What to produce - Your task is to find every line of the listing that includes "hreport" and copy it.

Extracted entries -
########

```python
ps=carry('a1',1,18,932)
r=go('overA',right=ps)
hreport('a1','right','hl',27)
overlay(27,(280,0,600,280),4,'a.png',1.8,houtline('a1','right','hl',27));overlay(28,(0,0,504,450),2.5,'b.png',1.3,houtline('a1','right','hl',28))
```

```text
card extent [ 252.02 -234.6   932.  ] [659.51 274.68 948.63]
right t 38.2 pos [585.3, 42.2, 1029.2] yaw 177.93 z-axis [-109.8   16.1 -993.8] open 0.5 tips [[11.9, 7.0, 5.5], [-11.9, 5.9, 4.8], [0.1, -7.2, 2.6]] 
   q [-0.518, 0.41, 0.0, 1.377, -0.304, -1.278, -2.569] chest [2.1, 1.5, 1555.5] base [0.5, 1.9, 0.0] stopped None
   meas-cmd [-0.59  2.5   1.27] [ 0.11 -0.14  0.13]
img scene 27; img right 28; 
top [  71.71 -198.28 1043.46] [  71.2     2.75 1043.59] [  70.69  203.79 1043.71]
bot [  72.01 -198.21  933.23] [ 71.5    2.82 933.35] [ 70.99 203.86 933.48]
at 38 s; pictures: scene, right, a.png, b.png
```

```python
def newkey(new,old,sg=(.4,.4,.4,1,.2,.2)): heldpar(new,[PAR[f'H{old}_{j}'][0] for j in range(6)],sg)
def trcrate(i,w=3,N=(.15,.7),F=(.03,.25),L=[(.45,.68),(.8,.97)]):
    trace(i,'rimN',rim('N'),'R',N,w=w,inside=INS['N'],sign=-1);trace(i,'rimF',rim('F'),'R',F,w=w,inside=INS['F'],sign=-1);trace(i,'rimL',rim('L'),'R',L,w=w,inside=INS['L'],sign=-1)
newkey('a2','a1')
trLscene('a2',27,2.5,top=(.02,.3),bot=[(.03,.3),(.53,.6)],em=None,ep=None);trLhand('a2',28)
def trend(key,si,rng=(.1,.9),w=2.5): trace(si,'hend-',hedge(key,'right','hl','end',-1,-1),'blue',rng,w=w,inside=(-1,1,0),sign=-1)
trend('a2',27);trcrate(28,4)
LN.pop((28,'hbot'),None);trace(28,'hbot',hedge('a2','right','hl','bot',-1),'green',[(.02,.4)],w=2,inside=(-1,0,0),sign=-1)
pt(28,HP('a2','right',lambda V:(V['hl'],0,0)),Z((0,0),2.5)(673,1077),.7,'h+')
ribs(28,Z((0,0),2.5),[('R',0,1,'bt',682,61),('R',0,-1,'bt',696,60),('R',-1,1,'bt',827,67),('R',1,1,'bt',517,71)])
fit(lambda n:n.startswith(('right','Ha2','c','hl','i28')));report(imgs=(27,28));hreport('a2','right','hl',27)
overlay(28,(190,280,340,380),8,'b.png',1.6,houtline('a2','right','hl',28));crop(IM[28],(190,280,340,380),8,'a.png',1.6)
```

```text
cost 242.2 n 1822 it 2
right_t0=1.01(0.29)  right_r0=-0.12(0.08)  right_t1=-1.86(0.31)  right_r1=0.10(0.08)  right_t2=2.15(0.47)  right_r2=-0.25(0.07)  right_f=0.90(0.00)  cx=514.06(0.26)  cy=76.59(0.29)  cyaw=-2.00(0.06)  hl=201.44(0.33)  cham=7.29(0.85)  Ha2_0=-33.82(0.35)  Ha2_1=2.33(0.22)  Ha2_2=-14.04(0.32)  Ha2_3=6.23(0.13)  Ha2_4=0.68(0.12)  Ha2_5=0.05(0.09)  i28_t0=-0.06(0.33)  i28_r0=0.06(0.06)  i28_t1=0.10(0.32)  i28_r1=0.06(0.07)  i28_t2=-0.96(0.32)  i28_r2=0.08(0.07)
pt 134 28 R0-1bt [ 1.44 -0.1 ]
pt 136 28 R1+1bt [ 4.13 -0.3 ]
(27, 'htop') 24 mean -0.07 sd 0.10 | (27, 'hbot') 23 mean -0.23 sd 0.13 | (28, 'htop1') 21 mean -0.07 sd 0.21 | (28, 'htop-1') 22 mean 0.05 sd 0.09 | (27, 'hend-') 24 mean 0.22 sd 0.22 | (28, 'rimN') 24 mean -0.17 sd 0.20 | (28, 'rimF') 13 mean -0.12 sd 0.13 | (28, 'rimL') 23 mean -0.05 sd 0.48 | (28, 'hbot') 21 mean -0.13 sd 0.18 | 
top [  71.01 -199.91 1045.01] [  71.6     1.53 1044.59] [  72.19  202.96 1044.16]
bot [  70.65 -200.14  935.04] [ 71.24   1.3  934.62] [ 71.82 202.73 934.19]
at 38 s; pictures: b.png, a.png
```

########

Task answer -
hreport('a1','right','hl',27)
fit(lambda n:n.startswith(('right','Ha2','c','hl','i28')));report(imgs=(27,28));hreport('a2','right','hl',27)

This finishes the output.